Chairperson of the Committee of Ministers of Finance and Investment and South African Finance Minister, Mr Enoch Godongwana, said the deteriorating global economic environment was presenting fresh challenges for Southern Africa, reinforcing the need for coordinated regional policy responses.
He said the conflict in the Middle East, which has disrupted global energy markets through the closure of the Strait of Hormuz and damage to key production facilities, had intensified inflationary pressures while increasing risks to energy security.
According to the International Monetary Fund, global economic growth is projected to slow to 3,1 percent in 2026 before recovering marginally to 3,2 percent in 2027.
For Sub-Saharan Africa, growth is expected to ease from an estimated 4,5 percent in 2025 to 4,3 percent in 2026 as higher oil, gas and fertiliser prices raise production costs across key sectors, including agriculture, mining, transport and tourism.
Growth is projected to improve modestly to 4,4 percent in 2027.

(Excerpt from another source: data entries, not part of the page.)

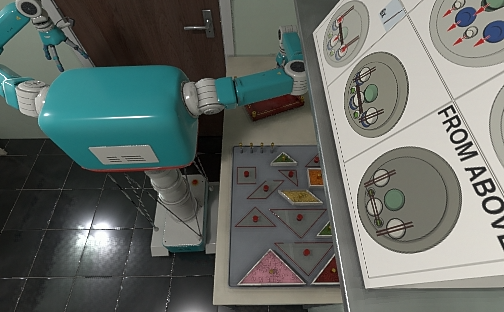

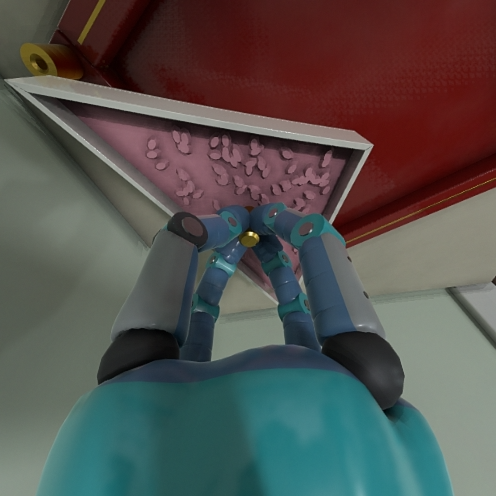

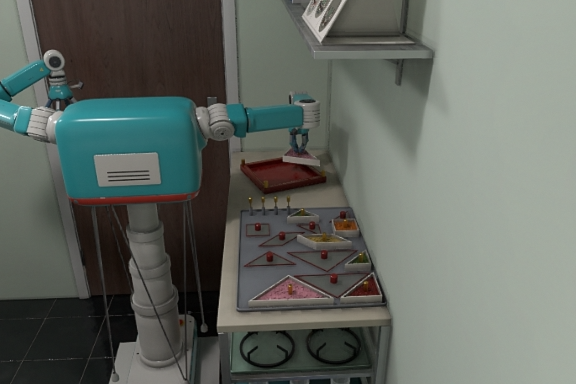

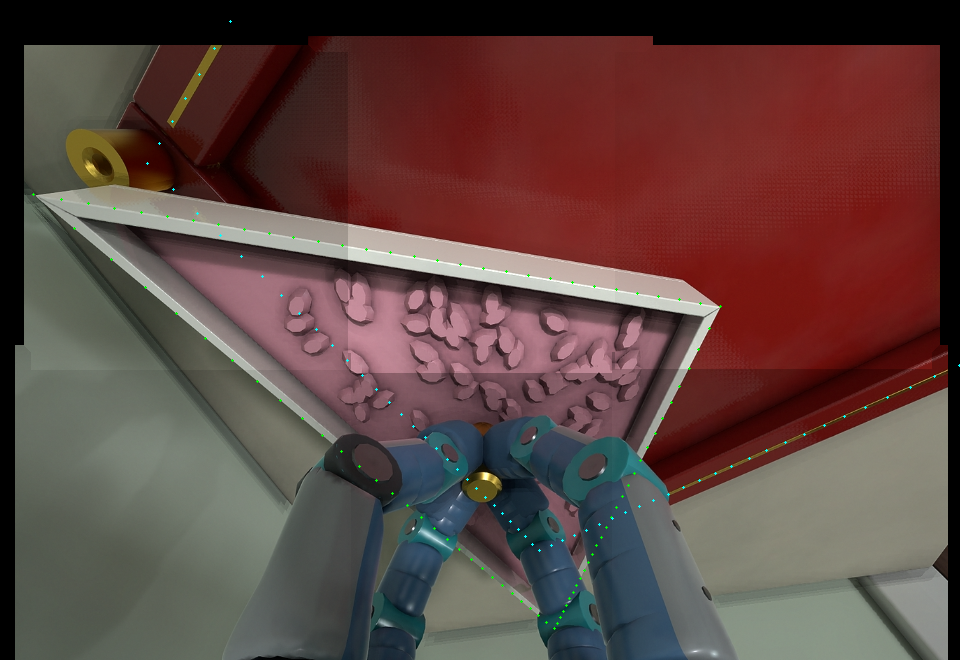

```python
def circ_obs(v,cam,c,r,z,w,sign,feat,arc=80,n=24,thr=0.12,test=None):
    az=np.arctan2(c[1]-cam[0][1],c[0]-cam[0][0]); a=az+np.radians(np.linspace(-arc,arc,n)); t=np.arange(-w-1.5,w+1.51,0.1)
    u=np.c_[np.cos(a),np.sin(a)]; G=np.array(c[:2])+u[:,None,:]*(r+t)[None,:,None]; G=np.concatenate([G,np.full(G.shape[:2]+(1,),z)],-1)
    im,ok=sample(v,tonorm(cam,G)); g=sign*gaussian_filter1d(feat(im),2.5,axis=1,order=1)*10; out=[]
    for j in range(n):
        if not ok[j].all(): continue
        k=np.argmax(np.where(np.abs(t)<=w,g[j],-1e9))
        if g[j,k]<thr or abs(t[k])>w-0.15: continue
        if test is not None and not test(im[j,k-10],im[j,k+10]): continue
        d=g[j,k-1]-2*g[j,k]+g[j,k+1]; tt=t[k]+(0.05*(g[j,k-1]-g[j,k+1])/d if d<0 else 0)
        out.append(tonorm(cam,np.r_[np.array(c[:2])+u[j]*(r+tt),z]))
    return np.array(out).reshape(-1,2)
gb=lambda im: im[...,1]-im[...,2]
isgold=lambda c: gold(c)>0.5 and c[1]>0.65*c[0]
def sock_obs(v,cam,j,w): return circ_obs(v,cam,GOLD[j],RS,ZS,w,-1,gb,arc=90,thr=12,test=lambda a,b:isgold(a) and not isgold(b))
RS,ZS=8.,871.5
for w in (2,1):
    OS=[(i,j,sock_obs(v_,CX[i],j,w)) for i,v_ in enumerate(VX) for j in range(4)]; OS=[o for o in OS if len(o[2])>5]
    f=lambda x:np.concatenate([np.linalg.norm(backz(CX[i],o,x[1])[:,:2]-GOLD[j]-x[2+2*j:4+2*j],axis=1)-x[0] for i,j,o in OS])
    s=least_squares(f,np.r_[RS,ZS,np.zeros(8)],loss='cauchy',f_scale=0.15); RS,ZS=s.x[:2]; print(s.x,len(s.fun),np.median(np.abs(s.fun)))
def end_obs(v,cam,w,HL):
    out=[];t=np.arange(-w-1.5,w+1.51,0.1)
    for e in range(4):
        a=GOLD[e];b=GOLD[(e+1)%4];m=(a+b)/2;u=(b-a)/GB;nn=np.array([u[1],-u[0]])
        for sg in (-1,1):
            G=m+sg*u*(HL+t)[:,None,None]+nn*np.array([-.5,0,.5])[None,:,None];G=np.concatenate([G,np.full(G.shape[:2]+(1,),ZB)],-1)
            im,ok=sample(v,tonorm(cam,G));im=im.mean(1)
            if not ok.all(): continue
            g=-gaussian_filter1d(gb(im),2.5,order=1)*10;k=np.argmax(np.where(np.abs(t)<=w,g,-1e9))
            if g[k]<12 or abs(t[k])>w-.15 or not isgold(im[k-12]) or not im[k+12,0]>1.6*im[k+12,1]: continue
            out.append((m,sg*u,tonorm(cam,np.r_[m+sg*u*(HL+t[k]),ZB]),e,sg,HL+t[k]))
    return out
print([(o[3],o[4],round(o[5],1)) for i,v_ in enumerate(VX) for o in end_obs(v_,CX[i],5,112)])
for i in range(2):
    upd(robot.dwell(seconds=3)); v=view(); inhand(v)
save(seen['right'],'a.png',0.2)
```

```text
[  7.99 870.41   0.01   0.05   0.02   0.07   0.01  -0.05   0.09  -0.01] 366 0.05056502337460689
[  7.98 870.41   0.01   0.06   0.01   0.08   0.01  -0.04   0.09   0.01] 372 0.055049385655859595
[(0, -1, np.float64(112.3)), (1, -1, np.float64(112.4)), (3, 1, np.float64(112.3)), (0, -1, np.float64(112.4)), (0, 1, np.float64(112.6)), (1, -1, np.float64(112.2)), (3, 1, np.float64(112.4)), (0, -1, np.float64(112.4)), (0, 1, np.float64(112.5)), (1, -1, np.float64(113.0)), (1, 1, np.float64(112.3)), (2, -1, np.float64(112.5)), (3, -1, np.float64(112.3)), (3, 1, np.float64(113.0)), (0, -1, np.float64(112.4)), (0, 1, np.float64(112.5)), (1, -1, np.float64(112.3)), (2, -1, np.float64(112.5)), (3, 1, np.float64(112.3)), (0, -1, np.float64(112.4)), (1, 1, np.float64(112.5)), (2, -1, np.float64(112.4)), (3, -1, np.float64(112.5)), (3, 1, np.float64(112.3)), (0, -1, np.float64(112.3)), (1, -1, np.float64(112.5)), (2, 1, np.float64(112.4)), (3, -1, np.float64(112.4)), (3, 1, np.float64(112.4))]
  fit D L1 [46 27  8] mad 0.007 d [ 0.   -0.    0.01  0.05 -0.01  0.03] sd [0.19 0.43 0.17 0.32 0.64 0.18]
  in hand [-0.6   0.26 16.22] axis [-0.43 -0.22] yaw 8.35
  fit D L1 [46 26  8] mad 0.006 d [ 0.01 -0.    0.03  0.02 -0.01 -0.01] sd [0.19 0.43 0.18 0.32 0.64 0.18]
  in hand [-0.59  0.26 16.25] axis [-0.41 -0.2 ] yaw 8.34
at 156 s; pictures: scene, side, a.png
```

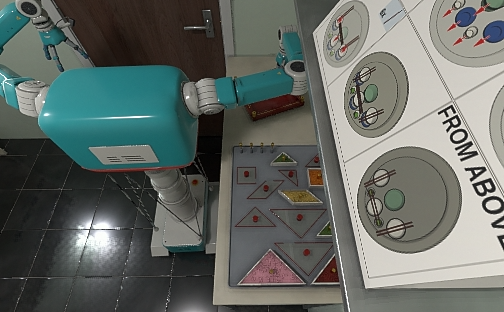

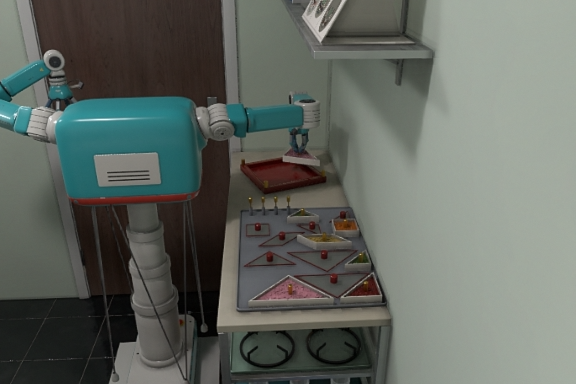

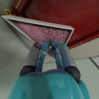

Mr Godongwana also warned that declining international development assistance posed an additional challenge, with IMF estimates suggesting bilateral aid to Sub-Saharan Africa could fall by between 16 and 28 percent from 2025, signalling a structural shift in global development financing rather than a temporary slowdown.
He said the changing financing landscape required SADC countries to adopt more sustainable funding models anchored on domestic resource mobilisation, blended finance, public-private partnerships and increased private sector participation.
SA’s Treasury chief said member states should also strengthen policy coordination to position SADC as a globally competitive production hub by leveraging its critical mineral resources, improving food security, deepening intra-regional trade and investing in resilient transport, logistics and digital payment infrastructure.
He said sustained political leadership, stronger institutional coordination and a decisive shift from commitments to implementation would be essential if the region was to withstand external shocks and achieve inclusive, long-term economic growth.